Philosoph Goldberg: „Schuld sind häufig andere“

„Wir suchen oft die Schuld für unsere Probleme bei anderen“, sagt Florian Goldberg, Philosoph, Autor und Führungskräfte-Coach. Tobias Knaack hat ihn zum Thema genervte Nation interviewt.

Der Philosoph Florian Goldberg: „Wir suchen die Verantwortung für unsere Probleme oft bei anderen“ Foto: 

Herr Goldberg, sind wir zunehmend leichter genervt?

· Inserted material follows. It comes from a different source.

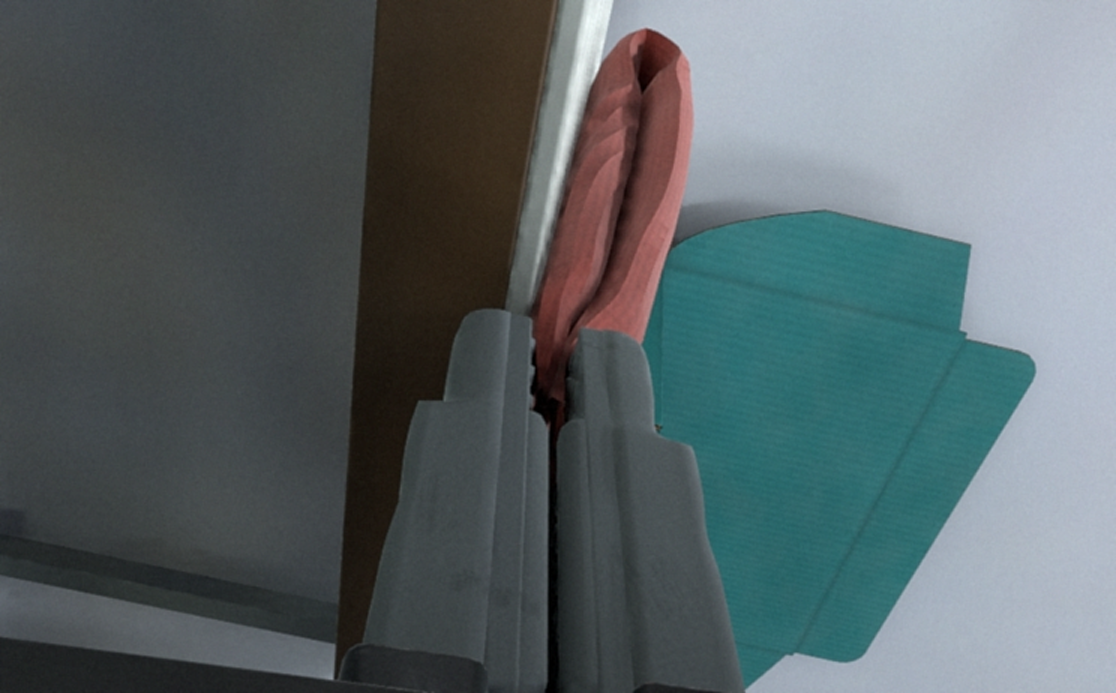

Florian Goldberg: Ich nehme eine latente Gereiztheit und Überforderung wahr – im Coaching mit Führungskräften, aber auch im privaten Umfeld. Vereinfacht gesprochen suchen wir die Ursache für unsere Probleme und Unsicherheiten häufig nicht bei uns sondern bei anderen. Das mag damit zu tun haben, dass wir zu wenig mit uns alleine sind - allein auf eine ganz altmodisch analoge Weise - und den Umgang mit uns selbst verlernen.

Was fällt Ihnen noch auf?

Wir richten unser Tun heute zunehmend am ökonomischen Nutzen statt an humanistischen Maßstäben aus. Wir fragen nur: „Wie funktioniere ich am besten?“ Diese Versuche äußerlicher Selbstoptimierung können eine innere Unausgeglichenheit zusätzlich befeuern.  

Sie sprachen eingangs von Überforderung . . .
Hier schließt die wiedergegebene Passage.